Membangun Budaya Positif di Sekolah melalui Keyakinan kelas, Jurnal Belajar, Restitusi dan Kelas Praktisi
Di susun oleh
Suasticha Mahardika,
S.Pd.Si.
(CGP Angkatan IV Kabupaten Cilacap)
Murid-murid kita adalah masa depan
bangsa. Kelak merekalah yang akan menjadi para pemimpin dan membangun Indonesia.
Seyogyanya mereka bertumbuh menjadi pribadi-pribadi beradab dengan nilai-nilai
kemanusiaan yang tertanam kuat. Generasi penerus dengan Profil Pelajar
Pancasila yang memenuhi enam ciri utama, sebagai berikut:
- Beriman dan bertaqwa kepada Tuhan Yang Maha Esa, serta
berakhlak mulia
- Berkebhinekaan global
- Bergotong royong
- Mandiri
- Bernalar kritis
- Kreatif
Kunci untuk dapat mewujudkan Profil
Pelajar Pancasila adalah pendidikan. Pendidikan yang sesuai dengan pola
pandang/pemikiran Ki Hajar Dewantara, yakni pendidikan yang menuntun segala
kodrat pada anak-anak sehingga mereka dapat mencapai keselamatan dan kebahagiaan
baik sebagai pribadi ataupun sebagai anggota masyarakat.

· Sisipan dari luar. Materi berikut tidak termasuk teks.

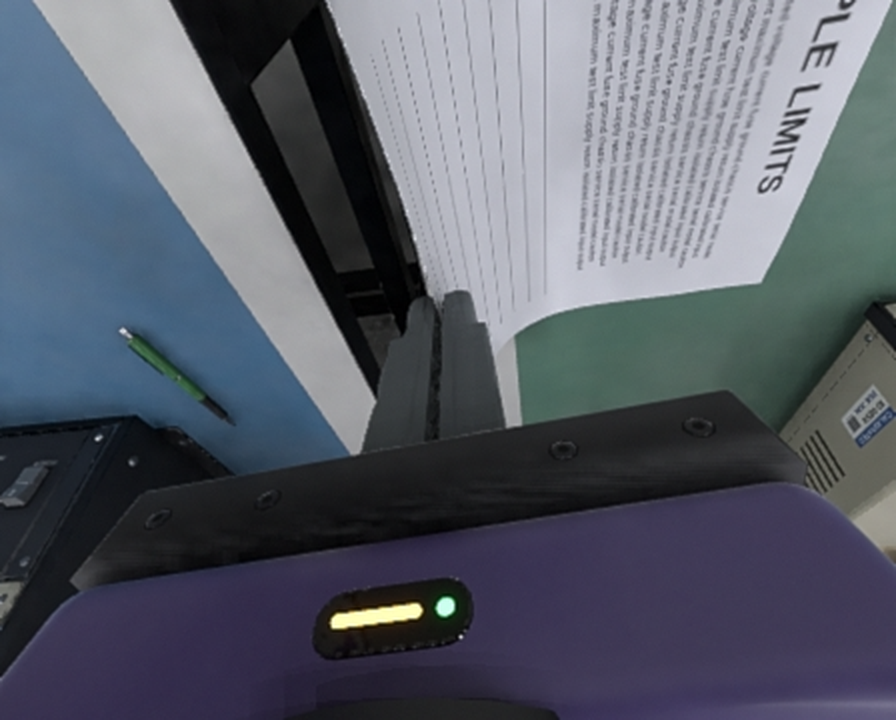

Berdasarkan pola pembentukan karakter
baik, yaitu pola perilaku yang tumbuh dari nilai-nilai keyakinan seseorang,
maka seorang pendidik perlu menyadari bahwa sebagai bagian dari sekolah
pendidik memiliki akses untuk mengoptimalkan pembentukan karakter baik dalam
rangka perwujudan profil pelajar Pancasila ini, baik melalui keteladan atau pun
pembiasaan. Namun lebih dari itu, sebuah kondisi yang nyaman dan aman harus diciptakan
sebagai ekosistem yang baik bagi tumbuhnya karakter tersebut.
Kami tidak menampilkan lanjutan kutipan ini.